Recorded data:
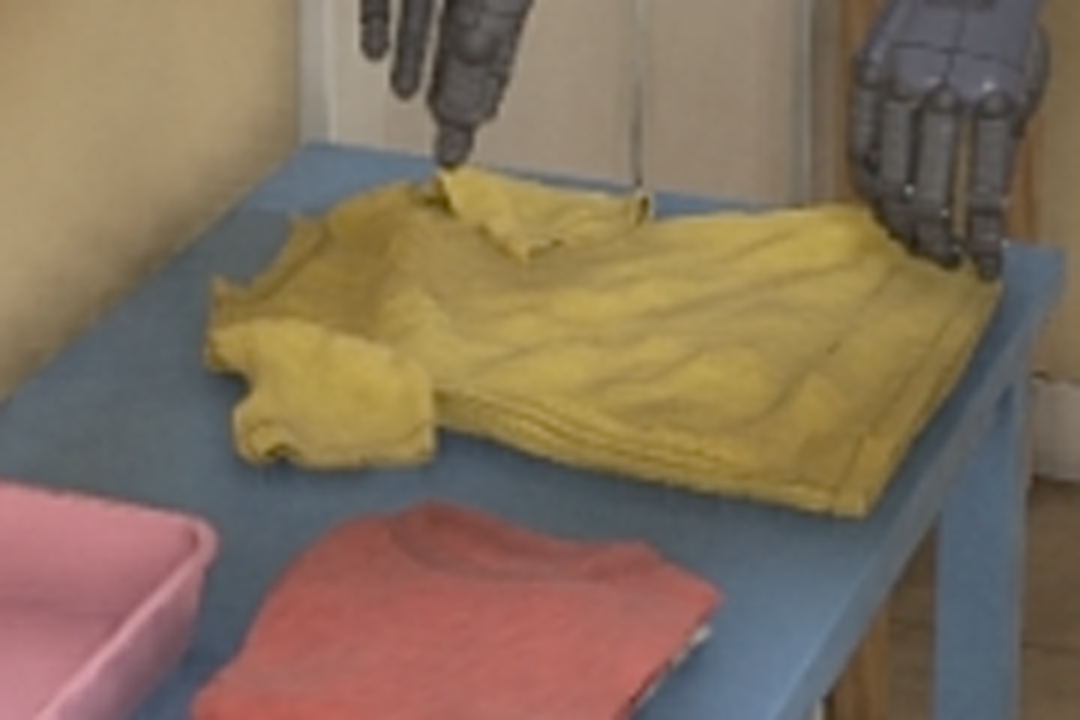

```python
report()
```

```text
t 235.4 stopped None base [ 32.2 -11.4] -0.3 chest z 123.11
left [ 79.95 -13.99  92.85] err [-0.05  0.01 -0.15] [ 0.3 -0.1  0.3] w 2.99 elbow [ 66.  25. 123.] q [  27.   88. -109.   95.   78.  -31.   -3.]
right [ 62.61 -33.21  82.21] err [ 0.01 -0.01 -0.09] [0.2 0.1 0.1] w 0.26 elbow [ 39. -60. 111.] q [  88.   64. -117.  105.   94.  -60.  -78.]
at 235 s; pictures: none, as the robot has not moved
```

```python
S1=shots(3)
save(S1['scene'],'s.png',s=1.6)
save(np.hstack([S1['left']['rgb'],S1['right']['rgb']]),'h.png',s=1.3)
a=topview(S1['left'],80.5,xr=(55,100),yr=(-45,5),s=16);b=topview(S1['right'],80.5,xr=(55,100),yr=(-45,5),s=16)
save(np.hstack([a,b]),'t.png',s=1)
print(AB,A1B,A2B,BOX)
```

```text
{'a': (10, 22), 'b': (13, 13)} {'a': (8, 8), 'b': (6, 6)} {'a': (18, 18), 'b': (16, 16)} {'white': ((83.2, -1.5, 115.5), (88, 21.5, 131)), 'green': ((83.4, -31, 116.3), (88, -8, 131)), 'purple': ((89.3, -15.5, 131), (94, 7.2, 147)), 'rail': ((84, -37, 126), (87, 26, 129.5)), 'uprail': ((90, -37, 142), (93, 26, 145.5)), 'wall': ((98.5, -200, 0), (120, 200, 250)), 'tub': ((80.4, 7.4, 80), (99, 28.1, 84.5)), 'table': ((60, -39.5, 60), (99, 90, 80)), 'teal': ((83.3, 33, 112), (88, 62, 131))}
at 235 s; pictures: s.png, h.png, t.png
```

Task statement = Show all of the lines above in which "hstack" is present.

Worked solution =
save(np.hstack([S1['left']['rgb'],S1['right']['rgb']]),'h.png',s=1.3)
save(np.hstack([a,b]),'t.png',s=1)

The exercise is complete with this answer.